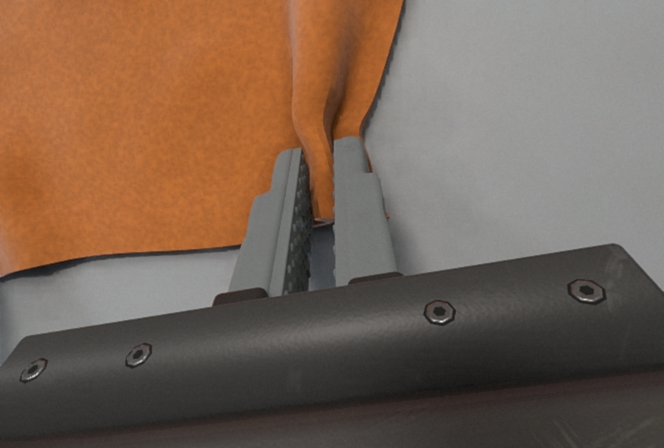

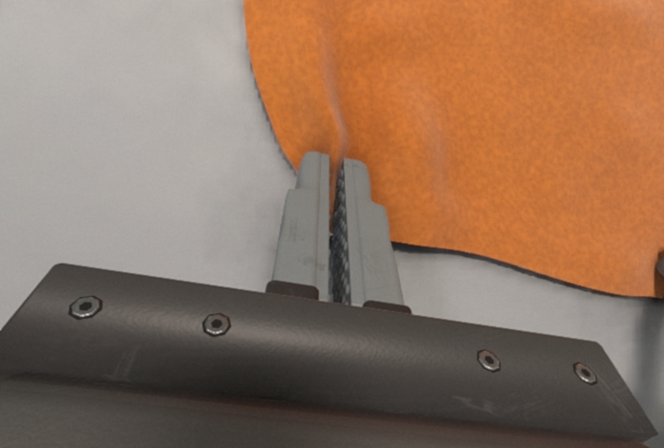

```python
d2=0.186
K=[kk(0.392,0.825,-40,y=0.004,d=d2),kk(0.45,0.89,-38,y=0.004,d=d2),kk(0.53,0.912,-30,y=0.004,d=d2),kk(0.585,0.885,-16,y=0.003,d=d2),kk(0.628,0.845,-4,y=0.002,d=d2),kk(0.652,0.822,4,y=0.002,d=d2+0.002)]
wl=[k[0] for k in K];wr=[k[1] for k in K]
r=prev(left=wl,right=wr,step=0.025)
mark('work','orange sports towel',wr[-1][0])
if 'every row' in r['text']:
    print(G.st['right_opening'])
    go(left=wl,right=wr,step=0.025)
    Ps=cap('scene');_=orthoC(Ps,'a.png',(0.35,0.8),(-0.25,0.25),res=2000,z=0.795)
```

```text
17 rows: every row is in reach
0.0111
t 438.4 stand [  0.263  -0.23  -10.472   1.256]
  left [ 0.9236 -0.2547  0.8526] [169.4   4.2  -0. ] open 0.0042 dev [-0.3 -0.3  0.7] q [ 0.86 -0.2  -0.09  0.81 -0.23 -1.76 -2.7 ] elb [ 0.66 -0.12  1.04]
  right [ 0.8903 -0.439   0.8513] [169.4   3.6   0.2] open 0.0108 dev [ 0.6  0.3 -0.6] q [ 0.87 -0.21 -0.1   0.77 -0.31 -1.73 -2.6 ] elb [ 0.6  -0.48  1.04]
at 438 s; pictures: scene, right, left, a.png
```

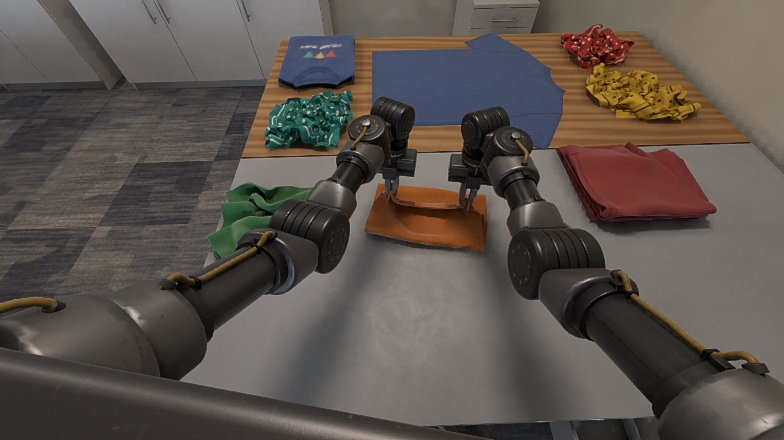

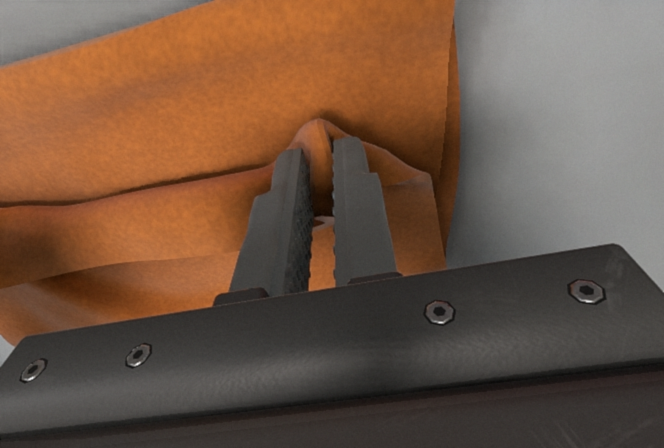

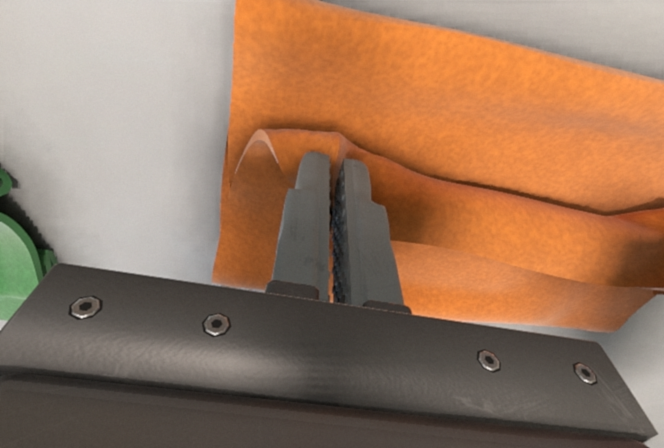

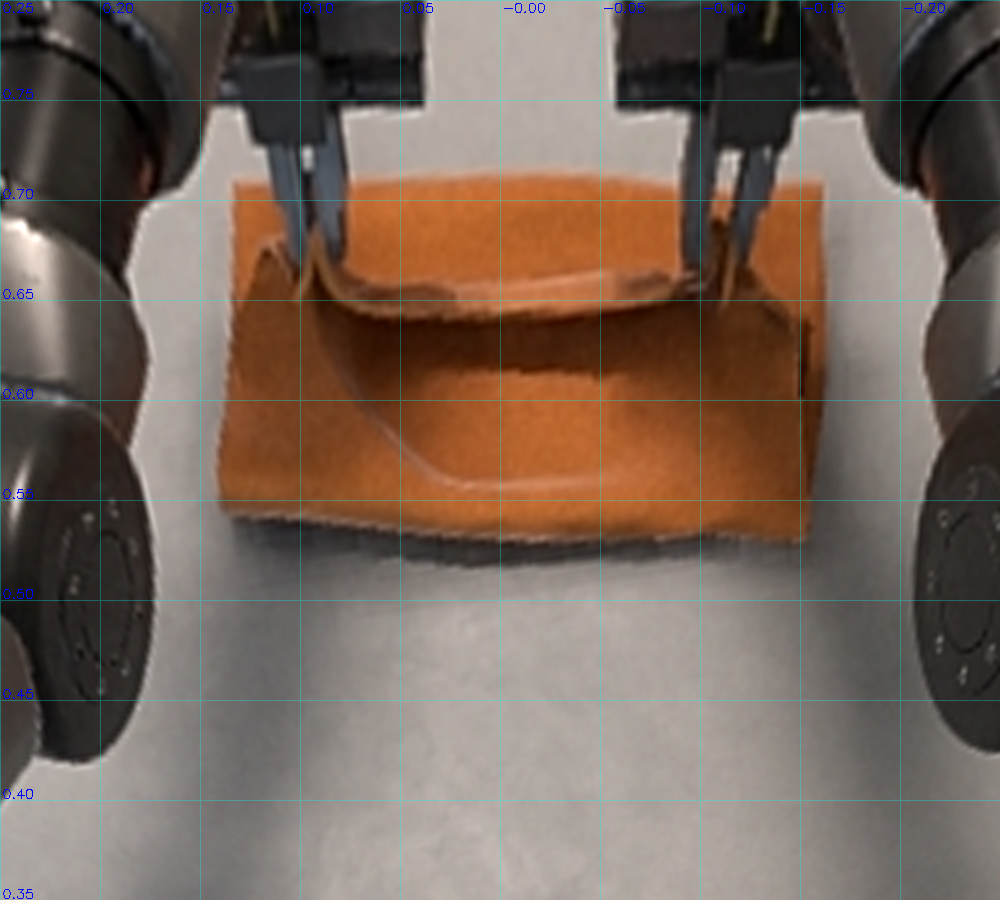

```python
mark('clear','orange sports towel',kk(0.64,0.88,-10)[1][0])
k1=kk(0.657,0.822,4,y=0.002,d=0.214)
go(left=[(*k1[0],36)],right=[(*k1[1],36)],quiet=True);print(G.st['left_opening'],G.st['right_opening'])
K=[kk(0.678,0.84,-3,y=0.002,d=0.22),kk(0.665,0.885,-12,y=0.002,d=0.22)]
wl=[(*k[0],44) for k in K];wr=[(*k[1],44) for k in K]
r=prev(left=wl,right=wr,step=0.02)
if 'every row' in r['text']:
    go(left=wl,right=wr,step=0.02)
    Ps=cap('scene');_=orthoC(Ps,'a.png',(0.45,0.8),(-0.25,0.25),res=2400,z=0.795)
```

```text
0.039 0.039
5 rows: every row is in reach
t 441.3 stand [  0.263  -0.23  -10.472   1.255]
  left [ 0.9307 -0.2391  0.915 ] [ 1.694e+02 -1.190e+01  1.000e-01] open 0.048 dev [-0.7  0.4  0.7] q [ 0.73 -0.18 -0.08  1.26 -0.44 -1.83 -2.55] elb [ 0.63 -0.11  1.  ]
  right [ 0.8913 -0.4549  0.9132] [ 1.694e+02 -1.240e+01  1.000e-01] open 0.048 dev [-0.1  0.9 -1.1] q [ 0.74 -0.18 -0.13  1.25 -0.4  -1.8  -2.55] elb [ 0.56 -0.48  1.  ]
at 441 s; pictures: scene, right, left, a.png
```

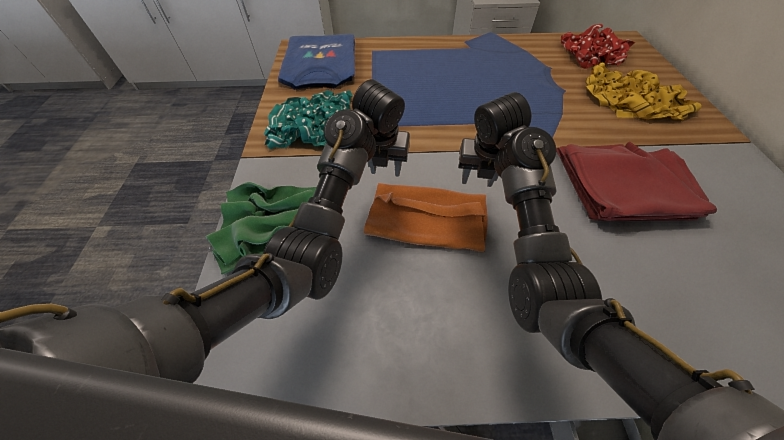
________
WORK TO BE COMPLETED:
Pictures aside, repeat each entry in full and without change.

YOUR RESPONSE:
```python
d2=0.186
K=[kk(0.392,0.825,-40,y=0.004,d=d2),kk(0.45,0.89,-38,y=0.004,d=d2),kk(0.53,0.912,-30,y=0.004,d=d2),kk(0.585,0.885,-16,y=0.003,d=d2),kk(0.628,0.845,-4,y=0.002,d=d2),kk(0.652,0.822,4,y=0.002,d=d2+0.002)]
wl=[k[0] for k in K];wr=[k[1] for k in K]
r=prev(left=wl,right=wr,step=0.025)
mark('work','orange sports towel',wr[-1][0])
if 'every row' in r['text']:
    print(G.st['right_opening'])
    go(left=wl,right=wr,step=0.025)
    Ps=cap('scene');_=orthoC(Ps,'a.png',(0.35,0.8),(-0.25,0.25),res=2000,z=0.795)
```

```text
17 rows: every row is in reach
0.0111
t 438.4 stand [  0.263  -0.23  -10.472   1.256]
  left [ 0.9236 -0.2547  0.8526] [169.4   4.2  -0. ] open 0.0042 dev [-0.3 -0.3  0.7] q [ 0.86 -0.2  -0.09  0.81 -0.23 -1.76 -2.7 ] elb [ 0.66 -0.12  1.04]
  right [ 0.8903 -0.439   0.8513] [169.4   3.6   0.2] open 0.0108 dev [ 0.6  0.3 -0.6] q [ 0.87 -0.21 -0.1   0.77 -0.31 -1.73 -2.6 ] elb [ 0.6  -0.48  1.04]
at 438 s; pictures: scene, right, left, a.png
```





```python
mark('clear','orange sports towel',kk(0.64,0.88,-10)[1][0])
k1=kk(0.657,0.822,4,y=0.002,d=0.214)
go(left=[(*k1[0],36)],right=[(*k1[1],36)],quiet=True);print(G.st['left_opening'],G.st['right_opening'])
K=[kk(0.678,0.84,-3,y=0.002,d=0.22),kk(0.665,0.885,-12,y=0.002,d=0.22)]
wl=[(*k[0],44) for k in K];wr=[(*k[1],44) for k in K]
r=prev(left=wl,right=wr,step=0.02)
if 'every row' in r['text']:
    go(left=wl,right=wr,step=0.02)
    Ps=cap('scene');_=orthoC(Ps,'a.png',(0.45,0.8),(-0.25,0.25),res=2400,z=0.795)
```

```text
0.039 0.039
5 rows: every row is in reach
t 441.3 stand [  0.263  -0.23  -10.472   1.255]
  left [ 0.9307 -0.2391  0.915 ] [ 1.694e+02 -1.190e+01  1.000e-01] open 0.048 dev [-0.7  0.4  0.7] q [ 0.73 -0.18 -0.08  1.26 -0.44 -1.83 -2.55] elb [ 0.63 -0.11  1.  ]
  right [ 0.8913 -0.4549  0.9132] [ 1.694e+02 -1.240e+01  1.000e-01] open 0.048 dev [-0.1  0.9 -1.1] q [ 0.74 -0.18 -0.13  1.25 -0.4  -1.8  -2.55] elb [ 0.56 -0.48  1.  ]
at 441 s; pictures: scene, right, left, a.png
```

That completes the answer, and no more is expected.